Reproduz com fidelidade o teor do parágrafo único do art. 139 da Lei Complementar nº 3.774/1992. A concessão da licença por motivo de doença em pessoa da família exige que o funcionário prove que sua assistência pessoal e permanente é indispensável e que essa assistência não possa ser prestada simultaneamente com o exercício do cargo. São os dois requisitos cumulativos que a norma estabelece, espelhando a regra do art. 83, § 1º, da Lei nº 8.112/1990.

Alternativa B — ❌ Incorreta

A alternativa introduz a exigência de o funcionário comparecer diariamente no local de trabalho, o que contraria a própria natureza da licença. Se o servidor precisa se afastar para prestar assistência pessoal e permanente ao familiar doente, não faria sentido exigir comparecimento diário ao trabalho. A lei não prevê essa condição; o que se exige é a comprovação da indispensabilidade da assistência e da impossibilidade de conciliá-la com o exercício do cargo.

Alternativa C — ❌ Incorreta

A alternativa menciona "solicitação de próprio punho" e "impossibilidade de participar das atividades regulares", elementos que não constam do parágrafo único do art. 139 da lei municipal. A lei não exige que o pedido seja manuscrito, nem condiciona a licença a uma mera declaração de impossibilidade. O requisito legal é a prova da indispensabilidade da assistência pessoal e permanente, mediante os meios de comprovação previstos (perícia médica oficial, por exemplo).

Alternativa D — ❌ Incorreta

A alternativa menciona "carta registrada" como meio de comprovação e "comparecimento por período parcial no local de trabalho", elementos totalmente estranhos ao texto legal. A lei não prevê esse meio de prova nem a possibilidade de jornada parcial durante a licença. A comprovação da necessidade de assistência deve seguir os trâmites legais, e a licença implica afastamento integral, não comparecimento parcial.

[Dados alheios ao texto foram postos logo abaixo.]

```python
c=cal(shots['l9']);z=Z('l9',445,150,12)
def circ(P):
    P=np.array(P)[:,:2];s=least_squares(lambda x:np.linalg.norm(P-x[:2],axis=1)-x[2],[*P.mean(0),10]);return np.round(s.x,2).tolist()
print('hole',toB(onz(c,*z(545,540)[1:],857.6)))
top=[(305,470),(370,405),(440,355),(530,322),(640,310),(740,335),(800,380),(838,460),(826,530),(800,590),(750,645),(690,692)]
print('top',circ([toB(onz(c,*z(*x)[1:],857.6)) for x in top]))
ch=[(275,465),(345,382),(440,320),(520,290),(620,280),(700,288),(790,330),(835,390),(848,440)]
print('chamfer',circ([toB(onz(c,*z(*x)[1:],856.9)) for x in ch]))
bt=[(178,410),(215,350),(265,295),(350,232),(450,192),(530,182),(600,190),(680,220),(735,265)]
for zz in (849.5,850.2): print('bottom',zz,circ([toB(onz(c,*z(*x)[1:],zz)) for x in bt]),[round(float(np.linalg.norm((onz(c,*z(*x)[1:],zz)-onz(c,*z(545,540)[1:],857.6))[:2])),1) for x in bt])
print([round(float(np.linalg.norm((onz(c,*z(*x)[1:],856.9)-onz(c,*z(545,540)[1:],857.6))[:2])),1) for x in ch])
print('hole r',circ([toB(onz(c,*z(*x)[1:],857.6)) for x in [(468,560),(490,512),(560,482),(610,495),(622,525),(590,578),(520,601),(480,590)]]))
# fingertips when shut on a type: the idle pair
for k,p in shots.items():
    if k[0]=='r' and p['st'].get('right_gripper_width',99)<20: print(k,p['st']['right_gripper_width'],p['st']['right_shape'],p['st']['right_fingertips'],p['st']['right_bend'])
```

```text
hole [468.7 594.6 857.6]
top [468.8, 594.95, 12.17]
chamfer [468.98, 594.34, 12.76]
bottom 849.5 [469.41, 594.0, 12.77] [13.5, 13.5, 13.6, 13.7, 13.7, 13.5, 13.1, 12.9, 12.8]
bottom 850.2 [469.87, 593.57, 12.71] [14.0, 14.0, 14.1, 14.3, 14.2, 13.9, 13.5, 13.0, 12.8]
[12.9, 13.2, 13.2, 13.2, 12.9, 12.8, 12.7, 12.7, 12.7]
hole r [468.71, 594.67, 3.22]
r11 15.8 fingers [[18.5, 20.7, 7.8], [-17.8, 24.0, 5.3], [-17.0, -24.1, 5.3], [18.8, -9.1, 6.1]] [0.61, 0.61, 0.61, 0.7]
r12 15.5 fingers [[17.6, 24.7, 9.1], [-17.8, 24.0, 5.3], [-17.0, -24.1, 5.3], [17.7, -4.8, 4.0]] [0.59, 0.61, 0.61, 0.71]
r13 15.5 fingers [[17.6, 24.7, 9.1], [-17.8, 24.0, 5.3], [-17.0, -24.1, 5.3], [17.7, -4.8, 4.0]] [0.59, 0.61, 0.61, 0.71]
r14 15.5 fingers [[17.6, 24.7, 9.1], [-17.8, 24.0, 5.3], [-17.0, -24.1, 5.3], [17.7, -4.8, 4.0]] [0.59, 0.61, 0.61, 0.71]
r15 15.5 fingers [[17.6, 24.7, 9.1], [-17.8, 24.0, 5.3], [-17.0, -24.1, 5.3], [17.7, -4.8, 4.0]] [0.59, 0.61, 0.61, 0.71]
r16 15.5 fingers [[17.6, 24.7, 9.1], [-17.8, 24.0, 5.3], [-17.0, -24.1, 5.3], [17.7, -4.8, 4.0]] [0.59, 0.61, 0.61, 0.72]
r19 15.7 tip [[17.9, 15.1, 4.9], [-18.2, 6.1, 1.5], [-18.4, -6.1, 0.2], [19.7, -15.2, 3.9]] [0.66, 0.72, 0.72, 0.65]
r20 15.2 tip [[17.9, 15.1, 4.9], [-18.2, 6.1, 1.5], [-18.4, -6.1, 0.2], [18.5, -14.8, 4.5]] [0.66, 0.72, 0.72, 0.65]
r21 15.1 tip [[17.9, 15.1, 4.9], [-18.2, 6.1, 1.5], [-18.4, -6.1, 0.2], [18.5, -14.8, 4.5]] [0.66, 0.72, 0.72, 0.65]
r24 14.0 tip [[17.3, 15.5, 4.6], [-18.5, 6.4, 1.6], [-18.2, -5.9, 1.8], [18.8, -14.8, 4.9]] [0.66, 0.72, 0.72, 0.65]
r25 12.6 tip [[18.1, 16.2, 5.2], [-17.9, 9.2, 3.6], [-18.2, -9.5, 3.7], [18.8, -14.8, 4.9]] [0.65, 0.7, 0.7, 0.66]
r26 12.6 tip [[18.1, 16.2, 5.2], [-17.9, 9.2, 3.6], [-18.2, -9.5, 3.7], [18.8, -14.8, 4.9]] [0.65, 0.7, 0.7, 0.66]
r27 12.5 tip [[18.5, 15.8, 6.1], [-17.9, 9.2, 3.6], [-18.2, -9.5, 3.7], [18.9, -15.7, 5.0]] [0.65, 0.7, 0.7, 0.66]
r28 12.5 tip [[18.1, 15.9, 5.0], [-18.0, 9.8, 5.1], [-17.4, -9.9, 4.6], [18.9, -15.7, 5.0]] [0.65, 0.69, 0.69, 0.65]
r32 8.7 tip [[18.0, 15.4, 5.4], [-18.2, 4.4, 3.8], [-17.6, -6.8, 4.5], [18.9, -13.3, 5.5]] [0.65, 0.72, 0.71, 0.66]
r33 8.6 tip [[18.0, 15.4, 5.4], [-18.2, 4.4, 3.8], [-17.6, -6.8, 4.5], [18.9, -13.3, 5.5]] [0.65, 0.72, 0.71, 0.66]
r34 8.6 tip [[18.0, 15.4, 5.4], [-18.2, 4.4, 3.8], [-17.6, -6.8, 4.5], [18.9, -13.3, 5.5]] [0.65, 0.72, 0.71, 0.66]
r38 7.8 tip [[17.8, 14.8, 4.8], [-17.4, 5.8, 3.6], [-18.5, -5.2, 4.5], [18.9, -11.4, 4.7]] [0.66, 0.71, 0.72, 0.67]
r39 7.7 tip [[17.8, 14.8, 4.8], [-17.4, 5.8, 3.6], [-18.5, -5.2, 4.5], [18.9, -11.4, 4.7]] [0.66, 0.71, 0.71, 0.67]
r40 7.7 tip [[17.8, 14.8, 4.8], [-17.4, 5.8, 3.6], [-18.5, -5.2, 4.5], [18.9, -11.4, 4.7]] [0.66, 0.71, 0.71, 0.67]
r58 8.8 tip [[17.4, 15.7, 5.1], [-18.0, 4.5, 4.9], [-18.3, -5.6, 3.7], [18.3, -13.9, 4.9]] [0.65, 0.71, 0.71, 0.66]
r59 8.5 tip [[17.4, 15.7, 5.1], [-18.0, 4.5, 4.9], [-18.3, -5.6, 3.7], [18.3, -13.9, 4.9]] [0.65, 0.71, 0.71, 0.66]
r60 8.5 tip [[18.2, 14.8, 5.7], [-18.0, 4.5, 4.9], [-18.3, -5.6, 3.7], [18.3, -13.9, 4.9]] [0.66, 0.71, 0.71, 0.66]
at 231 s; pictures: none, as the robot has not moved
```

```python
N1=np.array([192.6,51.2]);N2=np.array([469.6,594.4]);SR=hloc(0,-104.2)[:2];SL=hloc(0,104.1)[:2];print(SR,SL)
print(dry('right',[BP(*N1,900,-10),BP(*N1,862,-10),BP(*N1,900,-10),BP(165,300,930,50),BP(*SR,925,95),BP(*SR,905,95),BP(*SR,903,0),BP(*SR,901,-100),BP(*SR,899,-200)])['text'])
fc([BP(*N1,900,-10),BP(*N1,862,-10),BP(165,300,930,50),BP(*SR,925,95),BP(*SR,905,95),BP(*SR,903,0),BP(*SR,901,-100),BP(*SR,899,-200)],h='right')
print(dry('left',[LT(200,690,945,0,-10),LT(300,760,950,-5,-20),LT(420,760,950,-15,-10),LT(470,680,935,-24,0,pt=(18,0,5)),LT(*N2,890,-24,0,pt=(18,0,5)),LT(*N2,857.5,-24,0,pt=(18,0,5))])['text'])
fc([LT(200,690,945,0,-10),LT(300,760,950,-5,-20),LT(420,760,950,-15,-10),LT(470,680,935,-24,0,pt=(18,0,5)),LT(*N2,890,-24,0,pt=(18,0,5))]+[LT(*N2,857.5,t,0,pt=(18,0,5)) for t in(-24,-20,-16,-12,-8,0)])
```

Alternativa E — ❌ Incorreta

A alternativa fala em "comprovação da incapacidade total ou parcial da pessoa da família" e "cumprimento de jornada parcial de trabalho diário", requisitos que não estão no parágrafo único do art. 139. A lei não exige a comprovação de incapacidade total ou parcial do familiar, mas sim a indispensabilidade da assistência pessoal e permanente do servidor. Além disso, a licença não comporta jornada parcial; o afastamento é integral.

A regra de ouro para a prova: a licença por doença em pessoa da família exige a prova de que a assistência do servidor é indispensável e de que ela não pode ser prestada junto com o exercício do cargo. Qualquer alternativa que introduza outros requisitos — comparecimento, jornada parcial, meios de prova não previstos — está incorreta.